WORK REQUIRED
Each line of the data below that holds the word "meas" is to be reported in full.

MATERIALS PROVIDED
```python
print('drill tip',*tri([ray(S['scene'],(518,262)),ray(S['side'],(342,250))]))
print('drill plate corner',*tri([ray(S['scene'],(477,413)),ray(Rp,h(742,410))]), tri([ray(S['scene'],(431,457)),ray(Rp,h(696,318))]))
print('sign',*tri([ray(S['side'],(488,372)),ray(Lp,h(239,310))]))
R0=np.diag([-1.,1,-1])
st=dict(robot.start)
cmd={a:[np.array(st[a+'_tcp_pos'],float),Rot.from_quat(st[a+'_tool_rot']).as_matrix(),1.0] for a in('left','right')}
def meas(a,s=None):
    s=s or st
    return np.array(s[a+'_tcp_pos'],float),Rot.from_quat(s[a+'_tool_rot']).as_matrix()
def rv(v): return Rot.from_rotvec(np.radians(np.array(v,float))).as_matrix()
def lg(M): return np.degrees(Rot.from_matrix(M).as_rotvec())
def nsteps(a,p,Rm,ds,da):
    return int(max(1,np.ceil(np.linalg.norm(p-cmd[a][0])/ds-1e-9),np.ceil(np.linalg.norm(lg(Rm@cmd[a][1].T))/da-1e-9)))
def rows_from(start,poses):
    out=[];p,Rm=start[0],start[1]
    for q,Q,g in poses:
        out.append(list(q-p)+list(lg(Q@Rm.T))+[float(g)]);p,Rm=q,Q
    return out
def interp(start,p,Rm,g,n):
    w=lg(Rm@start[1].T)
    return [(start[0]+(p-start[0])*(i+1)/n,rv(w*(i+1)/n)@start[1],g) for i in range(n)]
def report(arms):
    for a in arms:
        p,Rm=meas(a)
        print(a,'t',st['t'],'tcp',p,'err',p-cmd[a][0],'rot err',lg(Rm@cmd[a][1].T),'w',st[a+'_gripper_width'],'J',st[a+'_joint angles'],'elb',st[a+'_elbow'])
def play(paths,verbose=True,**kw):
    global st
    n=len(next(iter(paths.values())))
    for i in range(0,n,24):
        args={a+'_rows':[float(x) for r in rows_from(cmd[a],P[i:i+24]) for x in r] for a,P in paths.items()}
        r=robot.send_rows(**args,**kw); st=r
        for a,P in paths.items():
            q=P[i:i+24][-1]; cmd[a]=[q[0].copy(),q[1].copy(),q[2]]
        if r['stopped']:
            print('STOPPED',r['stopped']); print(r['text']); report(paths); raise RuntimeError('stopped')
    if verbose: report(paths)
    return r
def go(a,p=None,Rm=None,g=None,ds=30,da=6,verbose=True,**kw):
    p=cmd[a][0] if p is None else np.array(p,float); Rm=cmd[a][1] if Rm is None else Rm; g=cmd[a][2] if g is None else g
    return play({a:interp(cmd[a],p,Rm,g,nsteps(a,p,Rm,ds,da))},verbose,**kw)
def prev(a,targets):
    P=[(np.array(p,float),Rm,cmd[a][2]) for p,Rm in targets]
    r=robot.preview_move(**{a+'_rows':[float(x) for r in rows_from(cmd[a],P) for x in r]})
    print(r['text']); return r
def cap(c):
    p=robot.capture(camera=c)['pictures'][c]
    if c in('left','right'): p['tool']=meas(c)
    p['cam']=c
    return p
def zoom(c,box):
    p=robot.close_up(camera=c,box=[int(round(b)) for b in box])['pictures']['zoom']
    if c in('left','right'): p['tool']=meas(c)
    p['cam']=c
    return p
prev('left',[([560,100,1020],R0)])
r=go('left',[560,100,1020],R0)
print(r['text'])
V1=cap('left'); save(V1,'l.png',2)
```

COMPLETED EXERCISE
def meas(a,s=None):
        p,Rm=meas(a)
    if c in('left','right'): p['tool']=meas(c)
    if c in('left','right'): p['tool']=meas(c)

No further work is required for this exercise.